ARCO and BP Alaska Inc. each have drilled two additional delineation wells in Point McIntyre field in the shadow of Prudhoe Bay production facilities. Reserves are estimated at more than 300 million bbl of oil. Exxon is the other partner in the project.
BP for 2 years has pursued plans for development of marginal 58 million bbl Niakuk field accessible from a 1.25 mile gravel causeway in the Beaufort just east of Prudhoe Bay.
ARCO and BP are continuing to evaluate data from the most recent wells at Point McIntyre, which they hope to bring on stream by 1993.
ARCO is proceeding with permits to construct gravel roads and pads at Point McIntyre, including a drillsite at Dockhead 3 of Prudhoe Bay's West Dock.
Changes in Alaska's severance tax formula last year cast a cloud over Point McIntyre development (OGJ, Aug. 14, 1989, p. 26). ARCO wants to produce the field through existing facilities in nearby Lisburne oil field, but there were questions over whether the commingled production would result in a heavier tax burden for Lisburne and how to determine a tax rate for Point McIntyre.
ARCO is working with the state to determine a method for calculating tax rates for the two production streams. It has proposed using production tests of the Point McIntyre delineation wells while metering Lisburne flow to determine a formula for allocating production for separate tax treatment.
Separately, ARCO thinks the development of an offshore drillsite at West Dock should not be tied to the issue of gravel causeways.
CAUSEWAY DISPUTE
The use of gravel causeways in the Beaufort Sea long has been a point of contention between the federal government and North Slope operators.

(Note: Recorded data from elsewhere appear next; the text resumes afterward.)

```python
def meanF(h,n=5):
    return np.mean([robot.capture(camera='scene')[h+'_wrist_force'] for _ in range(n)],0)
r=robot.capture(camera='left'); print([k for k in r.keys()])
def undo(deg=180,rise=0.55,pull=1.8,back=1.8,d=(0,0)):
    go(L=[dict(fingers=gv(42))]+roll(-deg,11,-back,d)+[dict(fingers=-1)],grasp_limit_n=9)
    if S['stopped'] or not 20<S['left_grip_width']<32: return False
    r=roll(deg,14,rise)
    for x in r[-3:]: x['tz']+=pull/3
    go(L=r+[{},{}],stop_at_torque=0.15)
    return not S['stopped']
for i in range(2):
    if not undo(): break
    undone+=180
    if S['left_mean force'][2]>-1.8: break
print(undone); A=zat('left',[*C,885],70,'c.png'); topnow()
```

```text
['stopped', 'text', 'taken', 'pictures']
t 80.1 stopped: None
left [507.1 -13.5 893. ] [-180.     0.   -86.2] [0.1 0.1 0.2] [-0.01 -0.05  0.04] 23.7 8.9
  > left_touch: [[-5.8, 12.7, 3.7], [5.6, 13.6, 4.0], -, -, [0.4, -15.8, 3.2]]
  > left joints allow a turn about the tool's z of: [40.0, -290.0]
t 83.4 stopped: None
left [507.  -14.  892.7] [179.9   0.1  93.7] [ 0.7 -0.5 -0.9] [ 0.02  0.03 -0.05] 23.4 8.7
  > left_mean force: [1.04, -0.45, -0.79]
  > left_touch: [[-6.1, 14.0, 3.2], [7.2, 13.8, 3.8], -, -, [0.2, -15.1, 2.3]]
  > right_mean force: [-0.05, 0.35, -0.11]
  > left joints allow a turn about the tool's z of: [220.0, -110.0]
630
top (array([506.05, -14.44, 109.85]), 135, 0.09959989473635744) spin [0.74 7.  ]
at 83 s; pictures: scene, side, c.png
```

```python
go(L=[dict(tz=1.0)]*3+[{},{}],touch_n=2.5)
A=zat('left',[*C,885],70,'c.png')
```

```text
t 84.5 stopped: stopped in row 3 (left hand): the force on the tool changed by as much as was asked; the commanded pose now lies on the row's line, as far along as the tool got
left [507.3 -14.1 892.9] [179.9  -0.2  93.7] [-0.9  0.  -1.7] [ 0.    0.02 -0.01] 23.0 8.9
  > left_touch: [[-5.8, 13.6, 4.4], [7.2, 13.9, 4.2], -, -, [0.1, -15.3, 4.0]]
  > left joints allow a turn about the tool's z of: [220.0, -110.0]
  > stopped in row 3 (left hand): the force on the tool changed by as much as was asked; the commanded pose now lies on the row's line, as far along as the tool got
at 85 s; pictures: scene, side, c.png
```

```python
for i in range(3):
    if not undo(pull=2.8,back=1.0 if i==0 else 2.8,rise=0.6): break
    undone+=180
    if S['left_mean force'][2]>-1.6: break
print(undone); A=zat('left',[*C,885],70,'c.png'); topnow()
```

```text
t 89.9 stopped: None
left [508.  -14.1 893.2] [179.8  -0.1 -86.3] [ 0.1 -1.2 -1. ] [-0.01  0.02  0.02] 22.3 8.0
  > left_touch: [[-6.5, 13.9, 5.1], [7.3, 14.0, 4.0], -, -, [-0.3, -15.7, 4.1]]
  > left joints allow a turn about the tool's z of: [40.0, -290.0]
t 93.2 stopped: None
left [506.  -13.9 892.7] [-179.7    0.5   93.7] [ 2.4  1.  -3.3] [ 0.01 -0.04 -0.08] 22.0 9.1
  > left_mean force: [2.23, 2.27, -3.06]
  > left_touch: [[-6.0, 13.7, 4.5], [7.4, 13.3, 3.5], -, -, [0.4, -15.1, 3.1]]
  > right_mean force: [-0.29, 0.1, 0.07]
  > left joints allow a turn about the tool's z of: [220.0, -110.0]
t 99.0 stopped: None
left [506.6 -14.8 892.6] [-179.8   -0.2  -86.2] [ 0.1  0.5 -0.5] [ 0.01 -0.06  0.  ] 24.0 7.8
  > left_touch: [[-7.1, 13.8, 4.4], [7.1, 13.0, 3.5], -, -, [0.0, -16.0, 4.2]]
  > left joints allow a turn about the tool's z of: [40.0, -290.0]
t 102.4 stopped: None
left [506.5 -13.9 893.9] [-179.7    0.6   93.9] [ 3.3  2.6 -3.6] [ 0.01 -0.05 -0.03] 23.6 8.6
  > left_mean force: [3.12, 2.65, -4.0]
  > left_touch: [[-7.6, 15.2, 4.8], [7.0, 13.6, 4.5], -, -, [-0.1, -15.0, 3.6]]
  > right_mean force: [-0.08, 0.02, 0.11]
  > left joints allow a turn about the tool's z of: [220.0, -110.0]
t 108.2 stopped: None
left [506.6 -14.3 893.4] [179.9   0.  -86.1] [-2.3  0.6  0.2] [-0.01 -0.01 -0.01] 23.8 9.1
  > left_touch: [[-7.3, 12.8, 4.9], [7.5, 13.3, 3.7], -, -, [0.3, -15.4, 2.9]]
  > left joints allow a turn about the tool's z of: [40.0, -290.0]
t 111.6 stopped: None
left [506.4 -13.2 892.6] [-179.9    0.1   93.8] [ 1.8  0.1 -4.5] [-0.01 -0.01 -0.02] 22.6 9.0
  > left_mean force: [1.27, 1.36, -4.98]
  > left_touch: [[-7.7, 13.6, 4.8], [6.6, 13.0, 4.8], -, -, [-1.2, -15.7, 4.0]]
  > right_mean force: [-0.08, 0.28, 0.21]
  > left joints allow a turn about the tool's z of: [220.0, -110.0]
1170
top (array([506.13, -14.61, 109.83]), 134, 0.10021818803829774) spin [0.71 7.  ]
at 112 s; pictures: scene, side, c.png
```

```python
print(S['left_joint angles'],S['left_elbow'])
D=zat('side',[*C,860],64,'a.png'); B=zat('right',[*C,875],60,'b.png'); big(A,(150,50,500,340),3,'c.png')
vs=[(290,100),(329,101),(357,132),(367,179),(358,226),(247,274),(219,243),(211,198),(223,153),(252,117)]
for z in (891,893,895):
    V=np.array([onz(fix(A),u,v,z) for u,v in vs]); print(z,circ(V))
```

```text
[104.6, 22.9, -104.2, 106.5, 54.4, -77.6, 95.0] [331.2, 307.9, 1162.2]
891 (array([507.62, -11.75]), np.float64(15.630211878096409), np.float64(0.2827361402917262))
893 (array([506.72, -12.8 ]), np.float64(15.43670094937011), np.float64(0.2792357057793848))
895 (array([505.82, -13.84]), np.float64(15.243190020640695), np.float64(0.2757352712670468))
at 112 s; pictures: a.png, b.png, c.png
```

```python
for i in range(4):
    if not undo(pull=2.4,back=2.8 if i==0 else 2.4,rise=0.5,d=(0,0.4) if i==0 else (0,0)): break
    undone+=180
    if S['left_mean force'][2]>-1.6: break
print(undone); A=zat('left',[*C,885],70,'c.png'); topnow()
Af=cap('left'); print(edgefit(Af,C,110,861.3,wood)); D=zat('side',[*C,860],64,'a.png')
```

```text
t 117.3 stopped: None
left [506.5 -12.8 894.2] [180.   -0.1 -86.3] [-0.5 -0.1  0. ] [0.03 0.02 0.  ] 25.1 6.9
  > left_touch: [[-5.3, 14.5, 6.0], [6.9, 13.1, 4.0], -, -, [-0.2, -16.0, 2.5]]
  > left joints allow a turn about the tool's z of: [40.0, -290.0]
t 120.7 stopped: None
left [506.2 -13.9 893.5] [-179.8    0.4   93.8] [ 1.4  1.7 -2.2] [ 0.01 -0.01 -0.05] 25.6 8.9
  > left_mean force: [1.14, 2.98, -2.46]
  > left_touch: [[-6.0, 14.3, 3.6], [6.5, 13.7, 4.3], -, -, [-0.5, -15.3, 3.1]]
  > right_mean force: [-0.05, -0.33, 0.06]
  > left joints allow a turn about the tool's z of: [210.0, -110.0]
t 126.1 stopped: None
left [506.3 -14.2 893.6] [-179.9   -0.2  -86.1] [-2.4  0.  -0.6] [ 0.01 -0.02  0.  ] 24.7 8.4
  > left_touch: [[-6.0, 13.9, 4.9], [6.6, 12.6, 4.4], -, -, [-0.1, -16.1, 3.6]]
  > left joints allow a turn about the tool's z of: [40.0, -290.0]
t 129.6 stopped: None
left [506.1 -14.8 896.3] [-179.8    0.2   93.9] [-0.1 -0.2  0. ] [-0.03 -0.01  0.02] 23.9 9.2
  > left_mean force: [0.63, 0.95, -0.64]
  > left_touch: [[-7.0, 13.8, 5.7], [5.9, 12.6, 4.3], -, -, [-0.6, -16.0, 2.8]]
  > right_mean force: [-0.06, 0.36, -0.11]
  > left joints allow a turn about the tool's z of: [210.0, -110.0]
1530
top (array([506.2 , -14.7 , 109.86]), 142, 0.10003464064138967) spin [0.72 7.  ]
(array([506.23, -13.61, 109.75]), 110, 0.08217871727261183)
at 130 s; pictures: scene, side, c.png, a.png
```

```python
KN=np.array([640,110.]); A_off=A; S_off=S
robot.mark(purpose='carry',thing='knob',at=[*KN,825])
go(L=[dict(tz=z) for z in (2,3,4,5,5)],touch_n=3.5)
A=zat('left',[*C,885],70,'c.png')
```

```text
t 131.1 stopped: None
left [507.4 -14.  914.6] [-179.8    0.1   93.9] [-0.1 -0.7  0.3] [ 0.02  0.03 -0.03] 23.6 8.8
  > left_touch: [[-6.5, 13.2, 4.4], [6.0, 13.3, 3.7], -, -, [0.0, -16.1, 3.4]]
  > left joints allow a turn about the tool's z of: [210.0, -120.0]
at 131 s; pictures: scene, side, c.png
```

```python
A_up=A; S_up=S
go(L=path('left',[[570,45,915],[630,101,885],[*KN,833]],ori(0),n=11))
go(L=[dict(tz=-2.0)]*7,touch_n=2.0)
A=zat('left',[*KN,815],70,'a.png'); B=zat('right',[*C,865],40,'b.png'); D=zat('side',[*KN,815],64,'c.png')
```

Federal agencies, notably the U.S. Army Corps of Engineers, contend the causeways affect water circulation, temperature, and salinity nearshore, inhibiting the passage of fish. That led to installation of breaches in the causeway to Endicott field, currently producing more than 100,000 b/d.
The corps recently raised the issue anew, at first opposing new causeways in the Beaufort and later indicating it would find BP in violation of its permit at Endicott unless BP adds another 1,300 ft of breaching at a cost of about $40 million. There have also been suggestions that the corps might seek to have large breaches installed in the West Dock causeway.
Industry officials contend the causeways are not a problem for marine life and maintain that banning them could squelch all Beaufort Sea development or even possible development in the Arctic National Wildlife Refuge, where a dock similar to the West Dock would be needed to land equipment and the huge modules for development.
After about a year since the original ban was announced and later rescinded (over a procedural error), the corps still has not moved on the causeway issue.
In addition, another federal agency has entered the fray. The Environmental Protection Agency has urged the corps to take some action to resolve the impasse on Endicott. At presstime, it was expected that either EPA or the corps was to announce a decision on the Endicott causeway-reportedly to require BP to add the 1,300 ft of breaching or be found in violation of its permit.
Meantime, Alaska Gov. Steve Cowper has approved BP's plans for Niakuk development. BP had hoped to begin drilling at Niakuk in 1989. Until the Endicott causeway issue is settled, it is unlikely that there will be any decision on Niakuk development.
Also affecting prospective North Slope work is a federal policy taking shape on wetlands. Alaska must be exempt from proposals to require no net loss of federal wetlands in development permitting if North Slope work is to proceed.
Virtually the entire North Slope could be considered wetlands, although industry development could not affect wildlife habitat there, say industry officials.
BEAUFORT EXPLORATION
The western Beaufort Sea will see its first wildcat in more than 5 years.
ARCO and partners Phillips Petroleum Co. and Elf Aquitaine Inc. plan to drill two exploratory wells on the Fireweed prospect 15 miles off the National Petroleum Reserve-Alaska between Point Halkett and Smith Bay.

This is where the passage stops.